1. Regulation of Ion Uptake and Transport:
- Rootstocks can influence the selective uptake, transport, and compartmentalization of ions, such as sodium (Na+) and chloride (Cl-), within the plant. Some rootstocks exhibit reduced Na+ uptake and accumulation in the scion, thereby minimizing the toxic effects of these ions on plant tissues.
- Conversely, rootstocks can promote the uptake and accumulation of beneficial ions, such as potassium (K+) and calcium (Ca++), which help maintain cellular homeostasis and mitigate the adverse effects of salt stress.
2. Enhanced Water Uptake and Transport:
- Rootstocks with extensive and efficient root systems can improve water uptake and transport to the scion, alleviating water stress often associated with saline conditions.
- A well-developed root system allows for greater access to water resources in the soil, enabling the scion to maintain cellular turgor and essential physiological processes.
3. Accumulation of Compatible Solutes:
- Rootstocks can facilitate the accumulation of compatible solutes, such as proline, glycine betaine, and sugars, in the scion.
- These compatible solutes play vital roles in osmotic adjustment, helping the plant maintain cell water potential and turgor under high salinity conditions.
4. Enhanced Antioxidant Defense System:
- Rootstocks can enhance the scion's antioxidant defense system by increasing the production of antioxidant enzymes, such as superoxide dismutase (SOD), catalase (CAT), and ascorbate peroxidase (APX).

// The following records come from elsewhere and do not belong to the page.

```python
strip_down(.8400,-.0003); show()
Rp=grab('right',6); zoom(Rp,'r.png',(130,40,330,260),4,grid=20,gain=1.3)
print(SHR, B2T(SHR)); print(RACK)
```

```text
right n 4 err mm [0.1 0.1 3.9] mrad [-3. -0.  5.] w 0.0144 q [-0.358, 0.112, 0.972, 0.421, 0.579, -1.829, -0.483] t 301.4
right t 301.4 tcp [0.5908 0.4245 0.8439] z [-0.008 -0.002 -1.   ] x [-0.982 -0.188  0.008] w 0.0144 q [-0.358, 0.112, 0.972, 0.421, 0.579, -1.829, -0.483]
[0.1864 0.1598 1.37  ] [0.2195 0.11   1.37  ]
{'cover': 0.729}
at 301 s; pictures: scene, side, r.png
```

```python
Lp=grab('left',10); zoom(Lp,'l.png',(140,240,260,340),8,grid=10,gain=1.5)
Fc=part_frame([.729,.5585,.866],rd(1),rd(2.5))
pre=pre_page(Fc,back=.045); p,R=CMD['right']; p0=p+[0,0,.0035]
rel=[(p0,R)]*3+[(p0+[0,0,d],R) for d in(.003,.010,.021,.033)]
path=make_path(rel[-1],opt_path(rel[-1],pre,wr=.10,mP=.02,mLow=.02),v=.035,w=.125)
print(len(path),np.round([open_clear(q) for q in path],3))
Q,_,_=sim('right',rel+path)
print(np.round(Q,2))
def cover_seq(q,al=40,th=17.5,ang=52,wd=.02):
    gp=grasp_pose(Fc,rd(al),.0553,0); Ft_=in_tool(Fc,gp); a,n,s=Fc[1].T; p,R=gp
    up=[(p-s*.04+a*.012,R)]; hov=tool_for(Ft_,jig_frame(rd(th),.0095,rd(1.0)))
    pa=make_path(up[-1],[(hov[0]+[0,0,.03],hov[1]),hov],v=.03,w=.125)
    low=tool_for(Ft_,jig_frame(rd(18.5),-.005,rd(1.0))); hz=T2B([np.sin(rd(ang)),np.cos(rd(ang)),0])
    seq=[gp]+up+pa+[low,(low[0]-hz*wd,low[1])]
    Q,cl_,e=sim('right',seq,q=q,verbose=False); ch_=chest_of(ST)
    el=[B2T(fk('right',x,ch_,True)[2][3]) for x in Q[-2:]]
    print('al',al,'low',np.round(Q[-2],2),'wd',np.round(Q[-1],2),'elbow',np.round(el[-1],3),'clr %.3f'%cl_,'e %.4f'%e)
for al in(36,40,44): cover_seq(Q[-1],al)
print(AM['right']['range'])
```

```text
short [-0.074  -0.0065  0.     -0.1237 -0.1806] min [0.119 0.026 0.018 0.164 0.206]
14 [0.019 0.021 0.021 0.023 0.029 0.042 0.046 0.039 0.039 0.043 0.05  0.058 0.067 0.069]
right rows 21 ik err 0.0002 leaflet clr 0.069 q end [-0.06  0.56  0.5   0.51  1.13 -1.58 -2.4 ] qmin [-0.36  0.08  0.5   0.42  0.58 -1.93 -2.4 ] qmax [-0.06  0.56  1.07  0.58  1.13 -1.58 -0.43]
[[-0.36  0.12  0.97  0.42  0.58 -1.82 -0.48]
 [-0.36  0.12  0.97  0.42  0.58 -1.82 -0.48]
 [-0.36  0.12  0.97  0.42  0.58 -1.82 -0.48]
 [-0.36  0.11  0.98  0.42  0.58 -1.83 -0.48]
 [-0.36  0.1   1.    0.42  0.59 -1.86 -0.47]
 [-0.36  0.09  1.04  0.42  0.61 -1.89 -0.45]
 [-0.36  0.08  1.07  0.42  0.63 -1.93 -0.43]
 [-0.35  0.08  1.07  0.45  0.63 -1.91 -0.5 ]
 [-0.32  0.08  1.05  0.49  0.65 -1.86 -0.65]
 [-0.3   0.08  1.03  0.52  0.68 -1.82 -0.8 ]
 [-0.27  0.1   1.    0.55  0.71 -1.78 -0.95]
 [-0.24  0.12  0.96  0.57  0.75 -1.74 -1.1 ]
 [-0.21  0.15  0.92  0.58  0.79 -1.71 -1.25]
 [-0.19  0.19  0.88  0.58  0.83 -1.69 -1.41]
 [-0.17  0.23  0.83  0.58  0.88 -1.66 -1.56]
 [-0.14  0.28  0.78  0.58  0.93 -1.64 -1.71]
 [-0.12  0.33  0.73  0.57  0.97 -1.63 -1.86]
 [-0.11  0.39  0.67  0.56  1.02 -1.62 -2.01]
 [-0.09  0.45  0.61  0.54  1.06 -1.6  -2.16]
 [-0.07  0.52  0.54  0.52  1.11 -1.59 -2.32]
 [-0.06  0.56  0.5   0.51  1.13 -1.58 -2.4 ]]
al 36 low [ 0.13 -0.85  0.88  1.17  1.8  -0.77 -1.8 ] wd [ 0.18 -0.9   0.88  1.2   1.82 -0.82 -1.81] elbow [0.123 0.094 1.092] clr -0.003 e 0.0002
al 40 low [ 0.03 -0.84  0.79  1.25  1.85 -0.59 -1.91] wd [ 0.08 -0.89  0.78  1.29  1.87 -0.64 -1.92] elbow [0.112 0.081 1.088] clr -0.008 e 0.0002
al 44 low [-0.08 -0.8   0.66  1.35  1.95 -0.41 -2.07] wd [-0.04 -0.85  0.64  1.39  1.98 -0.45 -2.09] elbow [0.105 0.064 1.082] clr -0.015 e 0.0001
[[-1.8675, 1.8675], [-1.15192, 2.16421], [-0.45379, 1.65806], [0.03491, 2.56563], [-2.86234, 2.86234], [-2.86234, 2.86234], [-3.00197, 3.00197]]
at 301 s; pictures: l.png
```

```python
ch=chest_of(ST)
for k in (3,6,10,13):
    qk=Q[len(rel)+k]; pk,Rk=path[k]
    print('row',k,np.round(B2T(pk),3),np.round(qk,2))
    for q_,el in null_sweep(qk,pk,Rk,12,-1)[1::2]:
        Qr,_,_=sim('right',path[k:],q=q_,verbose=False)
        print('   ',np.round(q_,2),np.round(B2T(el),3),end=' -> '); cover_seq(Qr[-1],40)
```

- These antioxidant enzymes are crucial in scavenging reactive oxygen species (ROS) produced under salt stress, protecting cellular components from oxidative damage.
5. Hormonal Regulation:
- Rootstocks can influence the hormonal balance within the scion, affecting various physiological responses.
- Some rootstocks promote the production or alter the sensitivity of the scion to specific hormones, such as abscisic acid (ABA), ethylene, and cytokinins. These hormones play vital roles in regulating stress responses, root development, and shoot growth under salt stress.
6. Root-to-Shoot Signaling:
- Rootstocks can communicate with the scion through root-to-shoot signaling pathways, including the transport of chemical signals, microRNAs, and proteins.
- These signals regulate the scion's physiological and molecular responses to salt stress, including the activation of stress-responsive genes and metabolic pathways.
7. Physical and Structural Adaptations:
- Rootstocks with specific physical characteristics, such as thicker roots, denser root hairs, and enhanced root penetration, can improve the anchorage and stability of the plant in saline soils.
- Well-developed root systems with these adaptations facilitate better soil exploration, nutrient acquisition, and resistance to physical stresses associated with salt-affected soils.
By employing these mechanisms, rootstocks can significantly improve the salinity tolerance of grafted scions, allowing them to withstand and thrive under adverse saline conditions. Choosing appropriate rootstocks based on their specific traits can be a valuable strategy for enhancing crop productivity in saline environments.